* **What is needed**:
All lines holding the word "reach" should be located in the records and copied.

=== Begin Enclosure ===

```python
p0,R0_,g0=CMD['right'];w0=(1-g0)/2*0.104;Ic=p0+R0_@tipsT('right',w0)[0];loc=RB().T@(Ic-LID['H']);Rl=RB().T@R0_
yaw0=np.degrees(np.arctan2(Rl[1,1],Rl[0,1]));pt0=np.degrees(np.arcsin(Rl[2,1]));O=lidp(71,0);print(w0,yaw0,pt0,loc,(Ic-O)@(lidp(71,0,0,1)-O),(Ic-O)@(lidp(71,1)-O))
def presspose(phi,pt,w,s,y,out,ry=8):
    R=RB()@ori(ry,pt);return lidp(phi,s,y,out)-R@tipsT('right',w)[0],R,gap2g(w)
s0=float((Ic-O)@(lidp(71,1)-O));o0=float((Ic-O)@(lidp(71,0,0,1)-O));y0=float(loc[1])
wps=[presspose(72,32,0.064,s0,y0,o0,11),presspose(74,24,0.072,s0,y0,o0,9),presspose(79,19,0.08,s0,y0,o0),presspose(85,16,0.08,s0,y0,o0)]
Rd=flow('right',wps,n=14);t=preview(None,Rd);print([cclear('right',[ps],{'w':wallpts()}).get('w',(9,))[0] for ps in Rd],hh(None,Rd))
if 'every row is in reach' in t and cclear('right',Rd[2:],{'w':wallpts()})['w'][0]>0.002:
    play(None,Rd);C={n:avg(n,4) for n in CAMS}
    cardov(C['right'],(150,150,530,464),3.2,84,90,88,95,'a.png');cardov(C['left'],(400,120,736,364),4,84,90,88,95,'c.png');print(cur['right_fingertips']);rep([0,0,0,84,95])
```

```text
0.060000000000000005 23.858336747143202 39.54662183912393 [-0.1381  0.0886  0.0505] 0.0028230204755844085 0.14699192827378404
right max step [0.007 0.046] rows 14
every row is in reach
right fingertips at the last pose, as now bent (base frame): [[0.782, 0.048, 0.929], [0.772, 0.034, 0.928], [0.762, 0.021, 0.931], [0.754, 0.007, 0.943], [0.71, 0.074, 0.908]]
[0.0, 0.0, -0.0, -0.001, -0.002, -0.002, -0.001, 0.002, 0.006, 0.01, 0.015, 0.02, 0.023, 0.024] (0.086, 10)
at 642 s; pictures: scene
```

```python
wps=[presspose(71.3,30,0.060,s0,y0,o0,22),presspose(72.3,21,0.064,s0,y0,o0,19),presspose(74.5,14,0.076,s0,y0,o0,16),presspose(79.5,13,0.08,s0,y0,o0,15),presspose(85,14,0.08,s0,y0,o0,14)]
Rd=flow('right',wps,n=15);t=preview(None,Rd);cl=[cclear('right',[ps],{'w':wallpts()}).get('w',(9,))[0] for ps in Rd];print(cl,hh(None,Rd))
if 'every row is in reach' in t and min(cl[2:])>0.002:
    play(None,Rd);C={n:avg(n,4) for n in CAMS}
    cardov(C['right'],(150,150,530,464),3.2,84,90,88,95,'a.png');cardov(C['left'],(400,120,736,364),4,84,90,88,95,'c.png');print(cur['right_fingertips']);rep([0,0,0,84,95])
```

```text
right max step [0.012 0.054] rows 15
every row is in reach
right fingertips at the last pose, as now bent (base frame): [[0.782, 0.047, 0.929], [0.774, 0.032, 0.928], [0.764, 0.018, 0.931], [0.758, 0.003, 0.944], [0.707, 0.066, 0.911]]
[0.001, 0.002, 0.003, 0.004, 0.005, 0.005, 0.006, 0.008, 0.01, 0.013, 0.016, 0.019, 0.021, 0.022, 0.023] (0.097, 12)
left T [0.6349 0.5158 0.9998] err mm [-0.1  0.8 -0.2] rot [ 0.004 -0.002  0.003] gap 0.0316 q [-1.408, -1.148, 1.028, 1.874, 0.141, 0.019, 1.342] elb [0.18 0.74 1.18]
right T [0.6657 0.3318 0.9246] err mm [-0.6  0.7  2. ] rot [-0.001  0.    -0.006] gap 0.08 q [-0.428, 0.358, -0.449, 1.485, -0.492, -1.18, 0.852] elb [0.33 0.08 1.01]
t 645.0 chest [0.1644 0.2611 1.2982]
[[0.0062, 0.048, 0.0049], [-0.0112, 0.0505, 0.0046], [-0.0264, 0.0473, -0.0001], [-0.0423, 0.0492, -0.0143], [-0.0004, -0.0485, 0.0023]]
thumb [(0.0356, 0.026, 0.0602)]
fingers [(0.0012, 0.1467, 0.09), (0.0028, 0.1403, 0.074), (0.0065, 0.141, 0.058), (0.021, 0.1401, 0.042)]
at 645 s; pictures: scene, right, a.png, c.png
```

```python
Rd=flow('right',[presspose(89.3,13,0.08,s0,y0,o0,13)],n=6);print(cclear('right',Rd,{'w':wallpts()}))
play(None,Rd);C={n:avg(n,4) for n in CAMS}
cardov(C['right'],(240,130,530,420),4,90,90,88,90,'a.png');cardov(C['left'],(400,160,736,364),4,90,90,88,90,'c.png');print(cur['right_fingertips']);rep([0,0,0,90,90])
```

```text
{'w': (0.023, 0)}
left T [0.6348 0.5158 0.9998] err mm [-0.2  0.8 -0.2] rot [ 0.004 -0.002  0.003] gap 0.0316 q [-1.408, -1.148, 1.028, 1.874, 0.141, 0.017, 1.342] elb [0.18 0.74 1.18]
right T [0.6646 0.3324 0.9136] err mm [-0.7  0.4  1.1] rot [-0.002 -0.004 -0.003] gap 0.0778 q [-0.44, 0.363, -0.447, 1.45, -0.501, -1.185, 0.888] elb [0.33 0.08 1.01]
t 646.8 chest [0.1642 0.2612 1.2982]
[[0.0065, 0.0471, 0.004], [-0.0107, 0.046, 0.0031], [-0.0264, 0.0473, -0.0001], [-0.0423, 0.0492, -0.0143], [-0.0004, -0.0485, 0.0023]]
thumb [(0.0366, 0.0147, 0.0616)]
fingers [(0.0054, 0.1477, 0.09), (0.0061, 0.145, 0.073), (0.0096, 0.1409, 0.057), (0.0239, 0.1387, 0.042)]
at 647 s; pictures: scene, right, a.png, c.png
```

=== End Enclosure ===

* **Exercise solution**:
if 'every row is in reach' in t and cclear('right',Rd[2:],{'w':wallpts()})['w'][0]>0.002:
every row is in reach
if 'every row is in reach' in t and min(cl[2:])>0.002:
every row is in reach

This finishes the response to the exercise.